The researchers suggest that investors who followed the advice of a crypto-influencer’s tweet could see, on average, modest returns in the first two days, with shrinking returns turning to losses on about day five. On day 10, investors lost an average of 2.2 percent, falling further to 6.5 percent on day 30. These results are stronger for tokens with lower market capitalization, where there are fewer alternative sources of information to protect investors from poor investment decisions.

Among the 58 percent of influencers in the sample who described themselves as crypto “experts,” “analysts,” or “educators” in their Twitter profiles, the results were more pronounced. The advice of these influencers cost investors 4.5 percentage points more on average compared to non-experts, especially when they tweeted about less established assets.

These results were particularly troubling, Pacelli says, because “these are the exact people you might hope would give stronger advice.”

Less than 15 percent of tweets were negative, and most tweets expressed excitement and encouraged followers to buy. “No one tells you when to get out, and it’s sometimes hard to get out of crypto,” Pacelli says. “Some of these coins are not super liquid, so people could potentially get stuck in this position and lose a lot of money.”

Kim Kardashian settles crypto charges

Because social media posts can affect short-term demand for specific coins or tokens, securing promotion from influencers is a big business that has caught some big names. In February 2021, Lindsay Lohan tweeted to her more than 8 million followers that she was “exploring” decentralized finance – investing outside the traditional financial system, typically in blockchain-based digital assets. She said she “already liked” Tronix (TRX) tokens, a crypto product whose founder was recently charged with fraud.

Lohan failed to disclose the $10,000 she received in exchange for her tweet from the Tron Foundation, a company owned by Justin Sun. The SEC alleges that Sun instructed the actress and seven other celebrity TRX promoters, including Soulja Boy (DeAndre Cortez Way) and boxer Jake Paul, to keep quiet about their compensation.

The eight influencers paid a combined $400,000 to dismiss SEC complaints against them without admitting wrongdoing. Last year, Kim Kardashian paid $1.26 million to settle a case in which she was accused of promoting crypto investments without disclosing compensation.

Despite these concerns, more research is needed to determine the overall value of crypto-influencers’ investment advice on social media, they write. Some top influencers in the space, such as Coinbase CEO Brian Armstrong and Alex Gladstein of the Human Rights Foundation, are leveraging social media platforms to provide useful information and “use their influence to advance philanthropic endeavors and advocate for financial freedom.”

When regulations lack bite

Pacelli doesn’t recommend banning paid promotion on social media, calling it a “happy slope.” Instead, he says, higher fines will go a long way in deterring influencers from omitting conflicts of interest from their posts.

“One thing I’ve noticed, as a trend in all my research, is that regulation often doesn’t have enough bite,” he says. “If you took one of these cases and fined the individual $50 million, if it was a bulletproof case, I think that would deter a lot of this activity.”

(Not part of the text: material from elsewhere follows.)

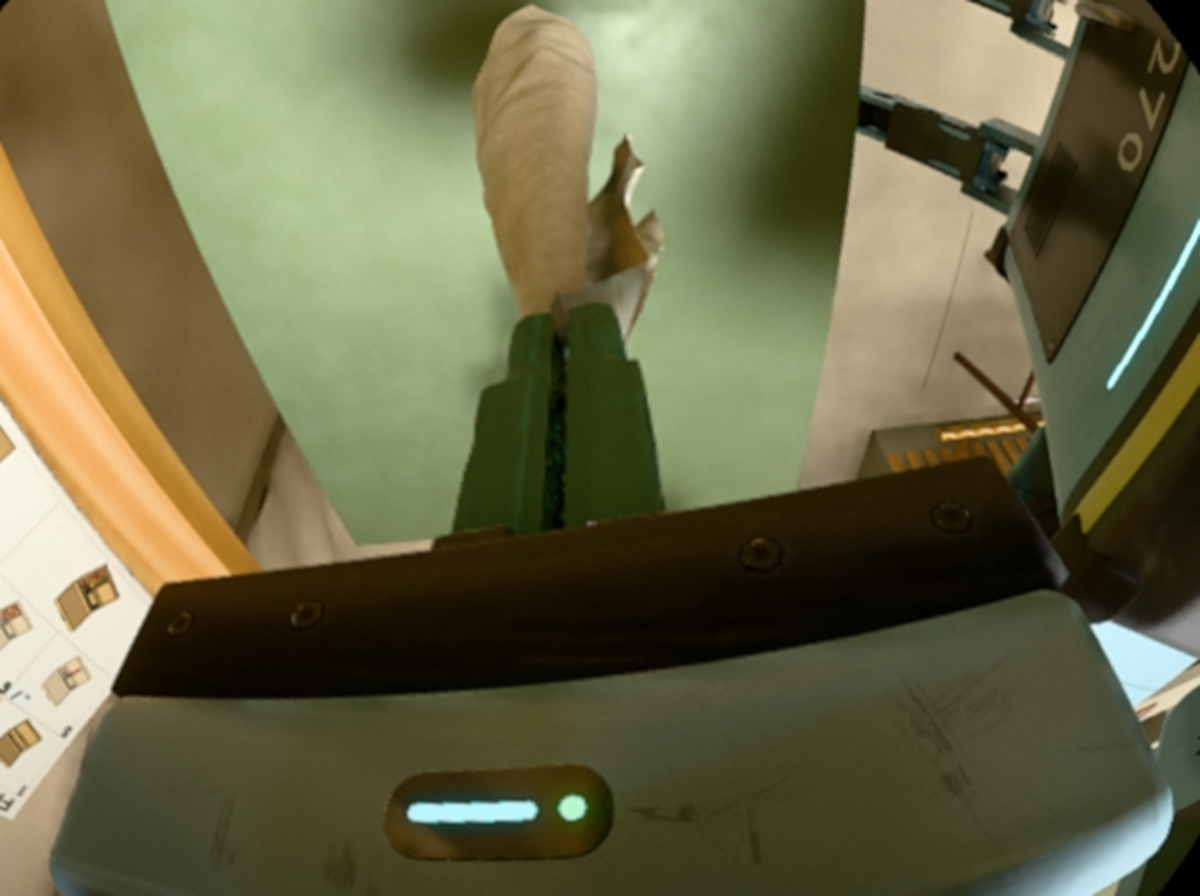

Pacelli also challenges crypto influencers to be more specific in their posts and track their success rates over time.

“I would love to see more of these influencers give a target price, put something objective in the tweet more often,” he says. For example: “I expect this coin to rise to X dollars within X months.”

This will make it easier to track and hold influencers accountable. “Otherwise it’s just cheap talk,” says Pacelli.